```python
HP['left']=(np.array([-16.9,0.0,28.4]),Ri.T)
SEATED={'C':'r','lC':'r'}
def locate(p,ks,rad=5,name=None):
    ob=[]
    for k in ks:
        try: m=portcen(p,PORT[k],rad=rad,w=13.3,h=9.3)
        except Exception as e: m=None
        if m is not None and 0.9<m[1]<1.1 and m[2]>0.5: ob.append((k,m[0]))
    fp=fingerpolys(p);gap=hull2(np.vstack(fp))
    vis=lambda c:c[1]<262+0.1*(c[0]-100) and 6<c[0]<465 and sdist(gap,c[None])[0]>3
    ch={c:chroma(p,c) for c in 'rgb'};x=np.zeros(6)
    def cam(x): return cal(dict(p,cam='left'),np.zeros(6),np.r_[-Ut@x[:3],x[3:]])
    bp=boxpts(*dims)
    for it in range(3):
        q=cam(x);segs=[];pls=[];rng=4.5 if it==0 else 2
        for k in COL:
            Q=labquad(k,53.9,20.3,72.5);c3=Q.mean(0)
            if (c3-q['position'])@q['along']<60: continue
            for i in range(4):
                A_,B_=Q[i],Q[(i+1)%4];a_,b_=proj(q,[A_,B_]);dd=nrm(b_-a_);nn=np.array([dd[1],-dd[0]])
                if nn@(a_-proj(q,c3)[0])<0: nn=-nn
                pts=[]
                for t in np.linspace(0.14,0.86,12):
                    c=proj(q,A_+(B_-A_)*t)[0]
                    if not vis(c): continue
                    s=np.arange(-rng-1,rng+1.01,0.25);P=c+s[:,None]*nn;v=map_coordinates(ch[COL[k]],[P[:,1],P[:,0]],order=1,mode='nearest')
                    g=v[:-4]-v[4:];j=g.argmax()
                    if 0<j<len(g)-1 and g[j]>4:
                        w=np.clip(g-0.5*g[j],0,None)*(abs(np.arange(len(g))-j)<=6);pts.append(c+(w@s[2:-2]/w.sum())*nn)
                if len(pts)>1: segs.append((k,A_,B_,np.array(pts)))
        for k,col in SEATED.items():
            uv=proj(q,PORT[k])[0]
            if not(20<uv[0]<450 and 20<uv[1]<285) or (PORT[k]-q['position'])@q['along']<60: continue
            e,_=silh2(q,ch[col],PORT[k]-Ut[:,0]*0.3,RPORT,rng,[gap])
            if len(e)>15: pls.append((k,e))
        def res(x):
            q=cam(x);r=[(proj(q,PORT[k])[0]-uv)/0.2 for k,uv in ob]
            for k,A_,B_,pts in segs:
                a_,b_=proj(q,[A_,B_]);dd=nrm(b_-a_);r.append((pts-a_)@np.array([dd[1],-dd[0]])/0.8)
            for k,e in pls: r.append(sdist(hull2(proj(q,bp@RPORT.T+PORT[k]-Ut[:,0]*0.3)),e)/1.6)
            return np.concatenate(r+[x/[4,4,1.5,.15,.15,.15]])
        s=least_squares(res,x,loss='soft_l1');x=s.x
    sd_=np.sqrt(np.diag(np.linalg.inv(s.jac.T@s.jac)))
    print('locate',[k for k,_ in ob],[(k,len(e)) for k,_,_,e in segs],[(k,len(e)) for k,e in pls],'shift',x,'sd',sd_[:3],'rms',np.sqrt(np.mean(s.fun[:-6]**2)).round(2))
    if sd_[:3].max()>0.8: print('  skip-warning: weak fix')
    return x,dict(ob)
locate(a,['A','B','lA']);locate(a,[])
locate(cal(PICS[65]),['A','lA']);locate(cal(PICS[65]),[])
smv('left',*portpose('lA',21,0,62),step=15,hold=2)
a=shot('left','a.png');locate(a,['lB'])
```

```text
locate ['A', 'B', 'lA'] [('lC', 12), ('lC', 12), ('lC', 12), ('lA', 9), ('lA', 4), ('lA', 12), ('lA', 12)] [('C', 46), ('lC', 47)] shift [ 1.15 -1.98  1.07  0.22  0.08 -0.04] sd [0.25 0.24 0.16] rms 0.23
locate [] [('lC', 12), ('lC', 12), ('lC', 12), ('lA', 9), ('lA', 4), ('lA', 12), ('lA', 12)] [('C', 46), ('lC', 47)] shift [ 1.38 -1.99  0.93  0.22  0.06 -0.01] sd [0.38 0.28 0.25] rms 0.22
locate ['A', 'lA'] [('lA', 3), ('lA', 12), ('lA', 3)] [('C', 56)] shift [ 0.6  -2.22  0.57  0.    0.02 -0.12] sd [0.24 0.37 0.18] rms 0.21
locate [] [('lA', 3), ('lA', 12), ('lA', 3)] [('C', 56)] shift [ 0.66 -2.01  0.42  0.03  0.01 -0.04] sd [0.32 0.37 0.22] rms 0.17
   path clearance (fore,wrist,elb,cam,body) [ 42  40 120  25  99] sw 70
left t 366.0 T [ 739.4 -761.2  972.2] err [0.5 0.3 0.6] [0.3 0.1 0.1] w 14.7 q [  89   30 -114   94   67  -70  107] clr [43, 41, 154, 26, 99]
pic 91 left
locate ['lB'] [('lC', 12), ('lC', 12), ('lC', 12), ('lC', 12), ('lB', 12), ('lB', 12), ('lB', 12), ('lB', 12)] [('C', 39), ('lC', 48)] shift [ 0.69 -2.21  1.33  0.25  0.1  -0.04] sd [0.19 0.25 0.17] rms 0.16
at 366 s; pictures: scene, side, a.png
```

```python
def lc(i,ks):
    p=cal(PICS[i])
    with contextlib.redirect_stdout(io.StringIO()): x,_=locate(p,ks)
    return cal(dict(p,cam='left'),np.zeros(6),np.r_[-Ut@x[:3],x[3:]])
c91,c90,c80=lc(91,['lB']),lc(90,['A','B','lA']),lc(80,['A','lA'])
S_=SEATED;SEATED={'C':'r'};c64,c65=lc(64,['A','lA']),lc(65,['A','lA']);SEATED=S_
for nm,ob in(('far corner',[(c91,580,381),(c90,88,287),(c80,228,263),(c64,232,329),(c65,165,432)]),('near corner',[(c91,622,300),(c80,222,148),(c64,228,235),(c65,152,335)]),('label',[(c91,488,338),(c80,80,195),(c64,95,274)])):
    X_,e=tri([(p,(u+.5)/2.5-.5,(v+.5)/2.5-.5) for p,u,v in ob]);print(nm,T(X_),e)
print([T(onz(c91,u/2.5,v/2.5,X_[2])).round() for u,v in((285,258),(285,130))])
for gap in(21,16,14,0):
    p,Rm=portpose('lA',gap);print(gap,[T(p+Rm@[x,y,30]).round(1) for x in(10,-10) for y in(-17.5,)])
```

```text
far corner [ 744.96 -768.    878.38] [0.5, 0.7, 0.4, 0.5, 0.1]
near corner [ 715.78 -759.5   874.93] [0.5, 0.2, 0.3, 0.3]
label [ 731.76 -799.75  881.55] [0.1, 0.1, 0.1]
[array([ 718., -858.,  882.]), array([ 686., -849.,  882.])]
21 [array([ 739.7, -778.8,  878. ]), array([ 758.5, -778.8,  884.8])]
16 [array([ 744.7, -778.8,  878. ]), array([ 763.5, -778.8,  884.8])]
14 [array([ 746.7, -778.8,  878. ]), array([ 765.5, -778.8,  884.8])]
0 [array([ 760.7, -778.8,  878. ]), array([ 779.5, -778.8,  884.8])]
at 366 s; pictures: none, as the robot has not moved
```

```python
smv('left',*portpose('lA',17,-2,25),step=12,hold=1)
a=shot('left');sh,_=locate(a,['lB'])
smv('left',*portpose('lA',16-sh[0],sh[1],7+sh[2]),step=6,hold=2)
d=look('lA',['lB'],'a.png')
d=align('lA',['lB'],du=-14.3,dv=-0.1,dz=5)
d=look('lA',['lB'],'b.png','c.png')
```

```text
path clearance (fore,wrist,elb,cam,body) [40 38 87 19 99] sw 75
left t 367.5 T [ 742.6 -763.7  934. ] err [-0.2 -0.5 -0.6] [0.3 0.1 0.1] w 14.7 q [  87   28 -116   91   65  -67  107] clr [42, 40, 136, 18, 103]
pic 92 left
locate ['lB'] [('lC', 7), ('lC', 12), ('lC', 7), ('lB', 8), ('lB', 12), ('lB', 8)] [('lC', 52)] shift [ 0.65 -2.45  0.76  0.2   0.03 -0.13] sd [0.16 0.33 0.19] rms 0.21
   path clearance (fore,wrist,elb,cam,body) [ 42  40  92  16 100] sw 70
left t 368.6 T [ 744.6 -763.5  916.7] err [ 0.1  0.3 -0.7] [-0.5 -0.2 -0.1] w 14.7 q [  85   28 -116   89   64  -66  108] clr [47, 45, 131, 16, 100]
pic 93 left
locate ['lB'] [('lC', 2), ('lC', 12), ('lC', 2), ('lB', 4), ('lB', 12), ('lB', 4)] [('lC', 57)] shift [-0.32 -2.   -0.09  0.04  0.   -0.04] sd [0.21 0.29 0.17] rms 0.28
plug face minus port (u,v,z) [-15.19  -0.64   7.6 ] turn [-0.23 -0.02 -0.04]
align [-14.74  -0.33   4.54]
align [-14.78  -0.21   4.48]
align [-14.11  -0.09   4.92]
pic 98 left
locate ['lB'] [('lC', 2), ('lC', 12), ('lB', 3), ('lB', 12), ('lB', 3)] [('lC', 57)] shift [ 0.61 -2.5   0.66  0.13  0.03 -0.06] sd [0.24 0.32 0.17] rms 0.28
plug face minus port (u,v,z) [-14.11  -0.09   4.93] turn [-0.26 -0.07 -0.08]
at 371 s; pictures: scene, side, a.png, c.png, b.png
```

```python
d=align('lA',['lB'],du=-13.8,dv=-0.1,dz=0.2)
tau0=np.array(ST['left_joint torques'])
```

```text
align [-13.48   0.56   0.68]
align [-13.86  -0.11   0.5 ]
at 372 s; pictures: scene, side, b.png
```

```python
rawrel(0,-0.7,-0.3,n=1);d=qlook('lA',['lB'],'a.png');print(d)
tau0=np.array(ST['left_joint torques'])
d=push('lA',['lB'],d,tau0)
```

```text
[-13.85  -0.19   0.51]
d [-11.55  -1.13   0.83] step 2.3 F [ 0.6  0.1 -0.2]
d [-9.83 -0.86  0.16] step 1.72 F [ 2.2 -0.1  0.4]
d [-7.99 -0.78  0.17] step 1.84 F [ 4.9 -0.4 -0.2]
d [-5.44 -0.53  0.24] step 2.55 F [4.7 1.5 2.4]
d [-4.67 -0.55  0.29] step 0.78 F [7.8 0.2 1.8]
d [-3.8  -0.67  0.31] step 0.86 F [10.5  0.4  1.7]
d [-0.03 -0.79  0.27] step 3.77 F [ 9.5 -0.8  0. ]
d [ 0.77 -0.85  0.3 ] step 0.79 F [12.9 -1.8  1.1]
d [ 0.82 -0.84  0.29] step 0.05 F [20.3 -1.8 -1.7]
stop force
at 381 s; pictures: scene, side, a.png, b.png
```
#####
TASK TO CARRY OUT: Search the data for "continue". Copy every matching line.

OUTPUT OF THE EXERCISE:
            if (c3-q['position'])@q['along']<60: continue
                    if not vis(c): continue
            if not(20<uv[0]<450 and 20<uv[1]<285) or (PORT[k]-q['position'])@q['along']<60: continue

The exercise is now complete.